Adds a new On This Day dashboard widget to WordPress core that surfaces the current user's posts published on today's month and day in previous years, so returning authors see a friendly nudge of what they wrote one, five, or ten years ago.

The widget is implemented as a first-class core feature, following the same pattern as Site Health.

User-facing behavior

  • Widget title reads On This Day · <Month Day> and appears in the dashboard grid for users with edit_posts.
  • Each year is shown with a year badge (e.g. 2023 · 3 yrs) and the posts published that day as cards with excerpt, time, categories, and Edit/View links.
  • Draft and private posts are included for the author and visually distinguished; public posts link to the edit screen with a View link to the permalink.
  • Empty state messaging encourages the author when today has no historical posts.

Screenshots

image

Testing

  • Checkout this PR locally and run npm run env:start, then npm run env:install.
  • Go to Dashboard (admin:password), you should see the widget.
  • Insepect its empty state.
  • Import this file to create backdated posts: filexml
  • Use the widget.

Notes for reviewers

  • The WP_Query call intentionally uses a posts_where filter scoped to a single query to match MM-DD in an index-friendly way rather than inflating meta_query/date_query.
  • The class is loaded lazily inside wp_dashboard_setup() (basically copied the Site Health loader) so it has no cost on non-dashboard admin screens.

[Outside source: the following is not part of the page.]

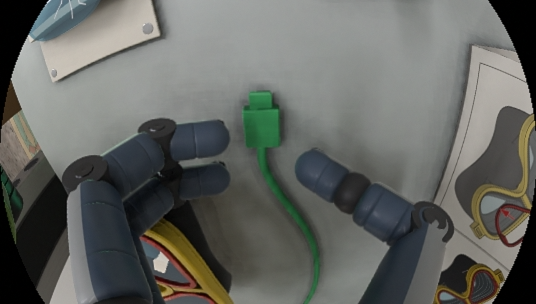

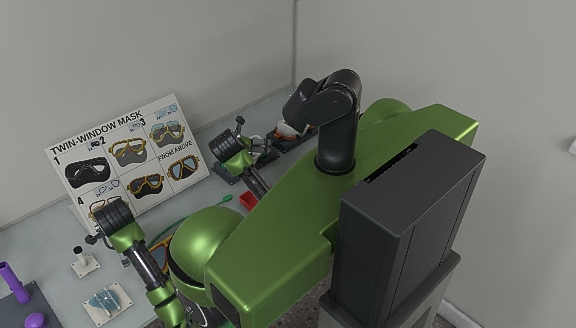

Trac ticket: https://core.trac.wordpress.org/ticket/65116#ticket

Use of AI Tools

AI assistance: Yes
Tool(s): Cursor
Model(s): Claude Opus 4.7
Used for: The code is 100% written with AI, but I guided it every step of the way and reviewed every line.


This Pull Request is for code review only. Please keep all other discussion in the Trac ticket. Do not merge this Pull Request. See GitHub Pull Requests for Code Review in the Core Handbook for more details.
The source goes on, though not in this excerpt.